Family Dollar’s enthusiasm
for urban markets began when it noticed that its stores in metropolitan markets
did better than similar-size or larger ones in small urban or rural areas. At
7,500 square feet to 9,000 square feet, they fit into a built-out urban
landscape as no Wal-Mart or similar big-box discount retailer could. In 2002
Family Dollar outlined a plan to put 65 percent of its new stores in urban
markets.
But performance in the
urban stores was inconsistent. Well-managed stores were showing same-store
gains, while others slipped through the cracks with flat or declining sales.
This year Family Dollar earmarked $20 million for an “urban initiative” to
reorganize management, implement new technology, introduce employee incentives,
improve screening and hiring and reduce theft. In August, however, the company
froze the program, which by then involved some 1,300 stores and saw costs spiral
to nearly $25 million. The program is not terminated, the company says, just on
hold.
“We are seeing a lift in
sales from the [urban initiative] program, enough to cover our costs,” said
Rawlins. “But the intention was to drive higher profitability and higher
returns.
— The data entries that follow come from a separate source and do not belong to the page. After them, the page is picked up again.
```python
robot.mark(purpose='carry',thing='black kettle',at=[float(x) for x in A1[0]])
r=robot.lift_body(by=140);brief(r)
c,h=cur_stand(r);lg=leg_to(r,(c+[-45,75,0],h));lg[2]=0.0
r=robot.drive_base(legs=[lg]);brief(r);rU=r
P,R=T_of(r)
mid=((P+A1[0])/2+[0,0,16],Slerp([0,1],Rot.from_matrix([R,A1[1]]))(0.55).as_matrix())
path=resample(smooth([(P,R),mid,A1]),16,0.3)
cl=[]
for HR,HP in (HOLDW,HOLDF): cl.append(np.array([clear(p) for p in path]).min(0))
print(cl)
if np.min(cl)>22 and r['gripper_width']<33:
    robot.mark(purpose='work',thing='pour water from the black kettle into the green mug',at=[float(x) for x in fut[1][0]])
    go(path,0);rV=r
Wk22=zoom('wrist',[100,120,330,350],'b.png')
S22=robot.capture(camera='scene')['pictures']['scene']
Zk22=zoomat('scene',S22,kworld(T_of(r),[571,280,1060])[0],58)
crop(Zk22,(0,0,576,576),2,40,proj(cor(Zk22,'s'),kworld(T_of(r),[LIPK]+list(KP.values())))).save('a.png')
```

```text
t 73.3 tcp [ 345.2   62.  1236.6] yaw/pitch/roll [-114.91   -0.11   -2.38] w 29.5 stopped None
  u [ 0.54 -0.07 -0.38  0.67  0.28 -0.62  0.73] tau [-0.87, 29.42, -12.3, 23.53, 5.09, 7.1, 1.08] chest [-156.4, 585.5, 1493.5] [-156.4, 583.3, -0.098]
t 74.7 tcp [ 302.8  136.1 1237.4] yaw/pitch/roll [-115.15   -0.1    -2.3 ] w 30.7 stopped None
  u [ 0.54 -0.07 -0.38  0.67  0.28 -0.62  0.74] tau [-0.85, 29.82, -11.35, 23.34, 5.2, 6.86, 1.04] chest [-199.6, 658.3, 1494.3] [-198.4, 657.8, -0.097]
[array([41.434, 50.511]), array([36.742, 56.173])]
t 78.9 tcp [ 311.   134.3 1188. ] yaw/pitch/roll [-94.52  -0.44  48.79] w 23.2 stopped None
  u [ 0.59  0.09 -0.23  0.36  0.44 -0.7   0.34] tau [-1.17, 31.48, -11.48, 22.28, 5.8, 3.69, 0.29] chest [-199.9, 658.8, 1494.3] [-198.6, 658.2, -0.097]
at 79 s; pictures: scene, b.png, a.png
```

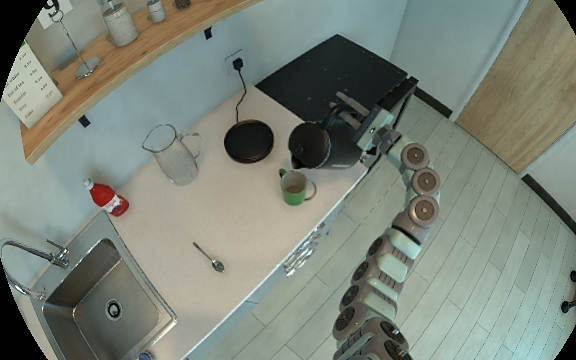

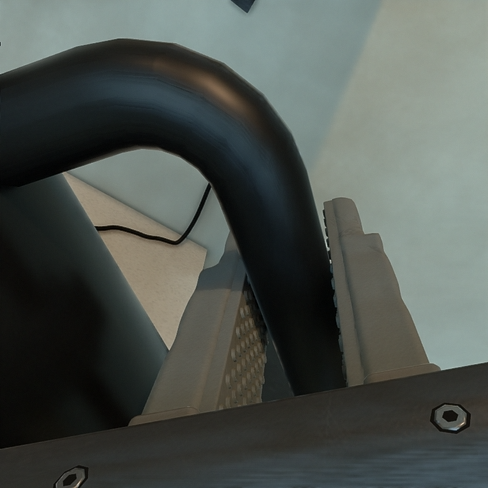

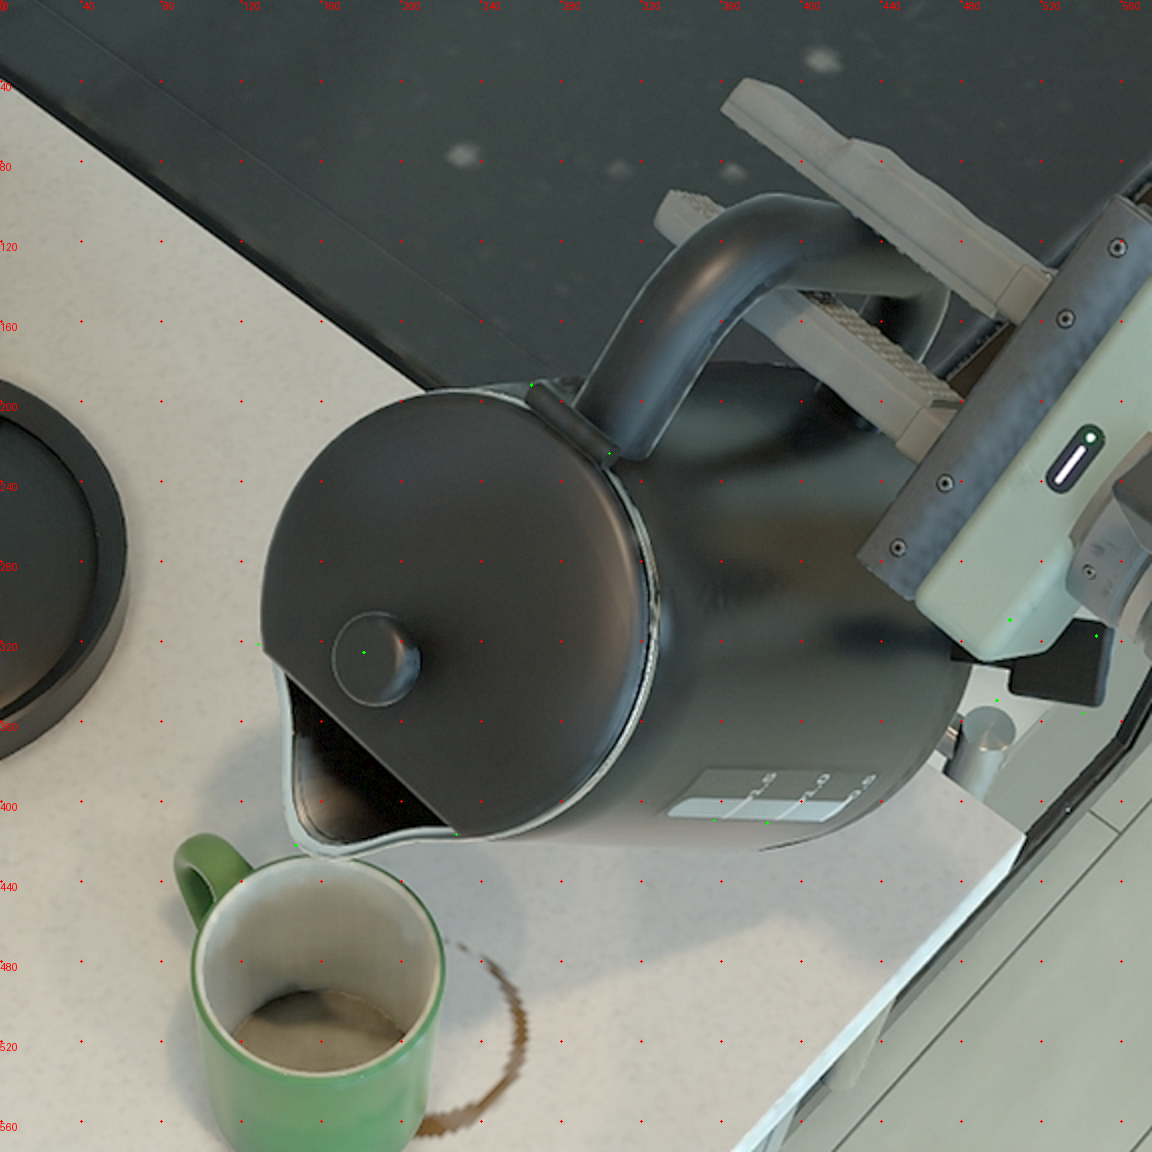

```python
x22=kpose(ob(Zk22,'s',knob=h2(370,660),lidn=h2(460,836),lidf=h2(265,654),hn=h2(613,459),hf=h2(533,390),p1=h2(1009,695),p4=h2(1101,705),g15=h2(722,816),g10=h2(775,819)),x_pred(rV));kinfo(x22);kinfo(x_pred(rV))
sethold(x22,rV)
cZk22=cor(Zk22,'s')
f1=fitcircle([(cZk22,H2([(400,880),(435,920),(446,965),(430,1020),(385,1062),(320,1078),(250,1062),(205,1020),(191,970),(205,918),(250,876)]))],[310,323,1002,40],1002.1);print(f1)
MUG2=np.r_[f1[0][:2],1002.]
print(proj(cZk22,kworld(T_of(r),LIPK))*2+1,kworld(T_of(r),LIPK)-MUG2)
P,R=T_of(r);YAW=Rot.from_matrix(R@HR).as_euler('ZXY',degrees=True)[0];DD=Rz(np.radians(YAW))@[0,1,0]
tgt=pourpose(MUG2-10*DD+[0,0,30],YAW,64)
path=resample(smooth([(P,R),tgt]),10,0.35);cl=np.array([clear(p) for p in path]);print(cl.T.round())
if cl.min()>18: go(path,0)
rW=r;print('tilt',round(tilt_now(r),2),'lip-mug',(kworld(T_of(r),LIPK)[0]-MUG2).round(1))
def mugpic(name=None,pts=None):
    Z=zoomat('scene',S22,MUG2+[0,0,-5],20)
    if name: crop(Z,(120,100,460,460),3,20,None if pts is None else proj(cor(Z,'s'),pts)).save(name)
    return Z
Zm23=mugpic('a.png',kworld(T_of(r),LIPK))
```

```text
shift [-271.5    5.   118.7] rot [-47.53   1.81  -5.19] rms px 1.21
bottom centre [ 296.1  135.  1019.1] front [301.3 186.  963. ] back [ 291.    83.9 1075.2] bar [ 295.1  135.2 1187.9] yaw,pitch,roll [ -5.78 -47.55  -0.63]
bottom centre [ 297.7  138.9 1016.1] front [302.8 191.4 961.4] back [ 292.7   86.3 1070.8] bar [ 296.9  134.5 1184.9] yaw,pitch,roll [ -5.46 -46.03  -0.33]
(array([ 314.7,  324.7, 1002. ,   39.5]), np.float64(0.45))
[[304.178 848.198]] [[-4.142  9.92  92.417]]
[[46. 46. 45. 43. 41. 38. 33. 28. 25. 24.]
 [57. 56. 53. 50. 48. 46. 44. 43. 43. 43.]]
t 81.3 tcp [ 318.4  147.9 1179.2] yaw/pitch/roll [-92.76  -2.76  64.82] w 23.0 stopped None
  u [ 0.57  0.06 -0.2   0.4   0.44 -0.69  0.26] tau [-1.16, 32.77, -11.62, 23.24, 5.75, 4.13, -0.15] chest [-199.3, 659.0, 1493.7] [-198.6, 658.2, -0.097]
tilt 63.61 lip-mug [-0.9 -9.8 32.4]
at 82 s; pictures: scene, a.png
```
So, we’re going to step back in ’06 and re-evaluate our processes to
focus on really driving higher returns from these stores going forward.”
Theft was a particular
problem that is now being addressed, the company says. A key competitor, Dollar
General, had tried and abandoned a similar strategy, ultimately retrenching in
its preferred small-town, 25,000-and-under markets. Kelly acknowledged that
Family Dollar failed to learn from Dollar General’s mistakes.
Rawlins later elaborated,
explaining that the company is addressing the problem with technology for
monitoring each transaction. “We expanded our loss-prevention department to
better support some of those more challenging markets, like urban markets or
other markets that are underperforming” because of theft.
Further, sales plummeted as
a result of a miscalculated effort to de-emphasize name-brand products and
introduce more generic and private-label products. “We made assortment changes
last spring that were not as well accepted by our customers as we had planned,”
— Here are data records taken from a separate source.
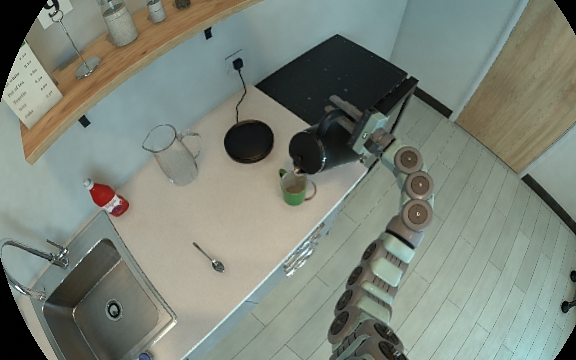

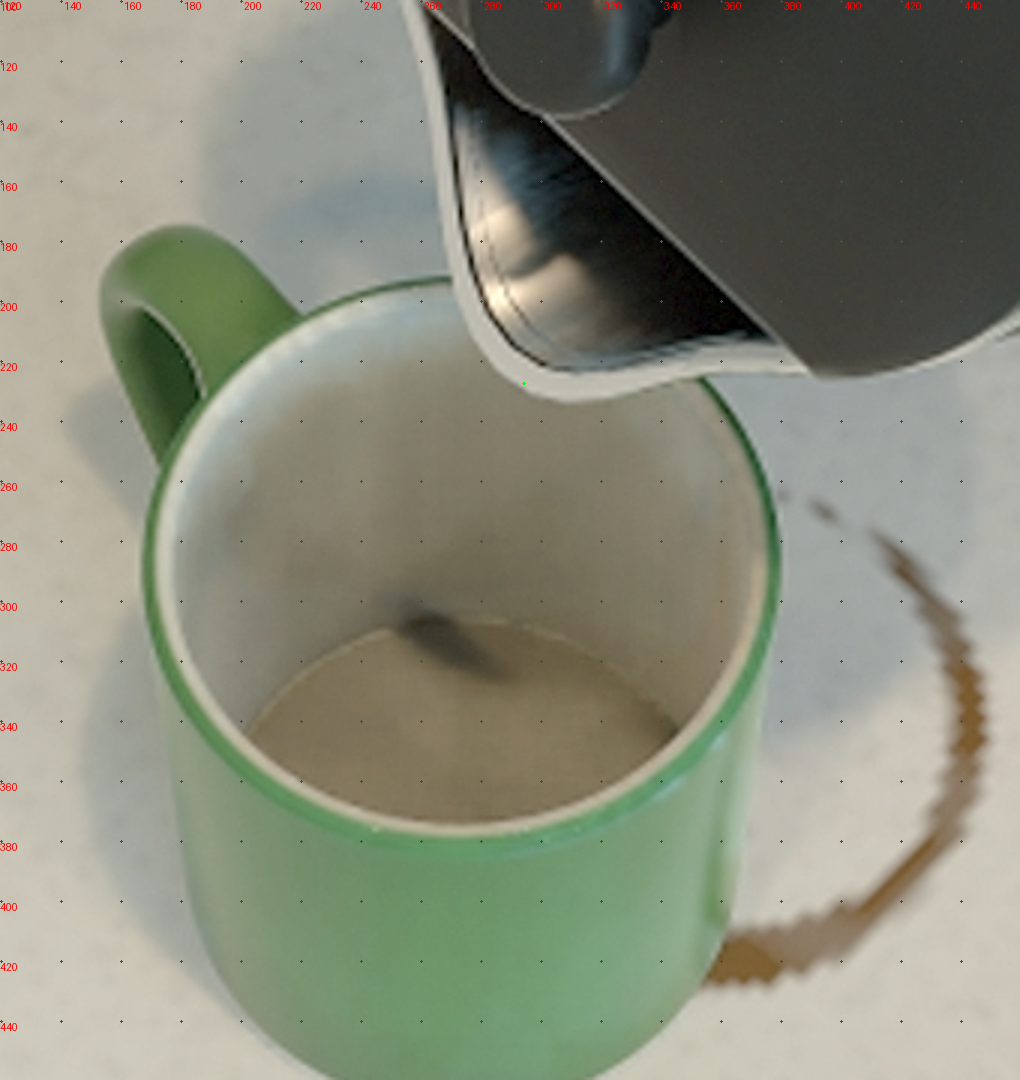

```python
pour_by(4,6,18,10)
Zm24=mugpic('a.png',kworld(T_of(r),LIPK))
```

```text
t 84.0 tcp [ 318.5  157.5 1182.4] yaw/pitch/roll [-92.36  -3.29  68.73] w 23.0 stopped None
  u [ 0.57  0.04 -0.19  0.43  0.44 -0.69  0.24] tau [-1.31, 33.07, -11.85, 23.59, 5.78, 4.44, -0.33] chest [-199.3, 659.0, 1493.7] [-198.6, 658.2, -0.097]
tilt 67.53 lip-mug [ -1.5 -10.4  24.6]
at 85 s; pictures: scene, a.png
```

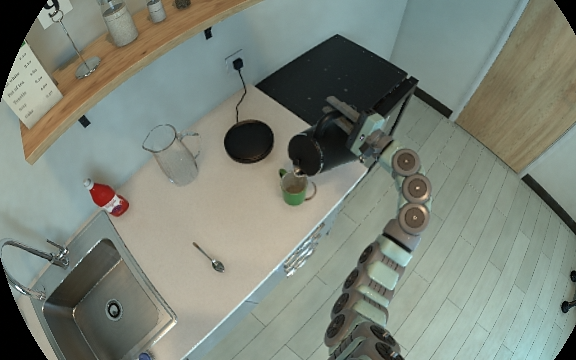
Rawlins said. “We went back and eliminated those items not doing well and added
some additional brand names and saw our same-store sales in the consumable area
rebound to previous levels.”
Again Kelly was blunt. “We
took a sector of our business that’s roughly almost half of the business and
drove it ... flat almost overnight,” he said. “Not something we’re proud of.
We’ve learned a lot of lessons on that.”
One of those lessons was
that a management shake-up was needed. In August, as shares reached a four-year
low, President and COO David Alexander resigned, and CEO Howard Levine took a
more hands-on approach, according to Rawlins.
With the “transition year”
and a brutal round of self-scrutiny behind it, Family Dollar has reasons for
optimism. In January it began introducing refrigerated cases for stocking
perishable food products in about 1,000 stores to help drive traffic, and the
response has been “very, very solid,” Kelly says. The company says it plans to
bring in an additional 2,500 next year. To help make up for the low-margin
consumables, Family Dollar also plans to continue promoting its successful
Treasure Hunt program, an industry nickname referring to the periodically
stocking close-out or imported items that customers didn’t expect to encounter
in the stores. The Treasure Hunt program, in Kelly’s words “add[s] excitement to
the shopping experience,” as well as higher-margin luxury items that help make
up for the stores’ low-margin staples.
New warehouses have
improved distribution and saved on fuel costs.
“Our business has
significant growth potential,” Levine concluded in an e-mail to SCT. “The
low- and lower-middle-income population segment continues to grow at a rapid
pace, and the dollar channel is experiencing an increase in acceptance from a
broader customer base. We continue to make strategic investments in our business
that position Family Dollar to better serve the needs of our customers.”